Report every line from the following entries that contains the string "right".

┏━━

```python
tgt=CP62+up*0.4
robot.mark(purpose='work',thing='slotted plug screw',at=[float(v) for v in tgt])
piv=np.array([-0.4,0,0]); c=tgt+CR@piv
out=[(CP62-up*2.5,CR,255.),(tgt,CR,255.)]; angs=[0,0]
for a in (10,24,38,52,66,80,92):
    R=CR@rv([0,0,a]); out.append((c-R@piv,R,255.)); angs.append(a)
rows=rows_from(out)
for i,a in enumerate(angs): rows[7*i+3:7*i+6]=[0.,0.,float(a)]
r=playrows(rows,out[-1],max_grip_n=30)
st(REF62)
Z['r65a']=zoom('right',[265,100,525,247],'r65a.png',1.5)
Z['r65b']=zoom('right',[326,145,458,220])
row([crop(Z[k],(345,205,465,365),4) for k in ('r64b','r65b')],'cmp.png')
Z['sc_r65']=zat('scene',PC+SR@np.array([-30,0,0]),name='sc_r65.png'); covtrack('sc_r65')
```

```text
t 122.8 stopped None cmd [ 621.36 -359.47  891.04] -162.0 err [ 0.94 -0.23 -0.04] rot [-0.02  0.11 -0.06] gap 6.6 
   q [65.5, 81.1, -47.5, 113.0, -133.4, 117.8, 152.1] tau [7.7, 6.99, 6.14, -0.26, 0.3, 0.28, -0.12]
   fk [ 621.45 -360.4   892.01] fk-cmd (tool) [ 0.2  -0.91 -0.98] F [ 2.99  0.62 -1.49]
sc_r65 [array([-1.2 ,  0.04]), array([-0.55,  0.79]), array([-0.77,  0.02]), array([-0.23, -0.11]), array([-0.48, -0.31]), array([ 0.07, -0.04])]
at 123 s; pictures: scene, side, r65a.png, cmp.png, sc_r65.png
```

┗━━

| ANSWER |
Z['r65a']=zoom('right',[265,100,525,247],'r65a.png',1.5)
Z['r65b']=zoom('right',[326,145,458,220])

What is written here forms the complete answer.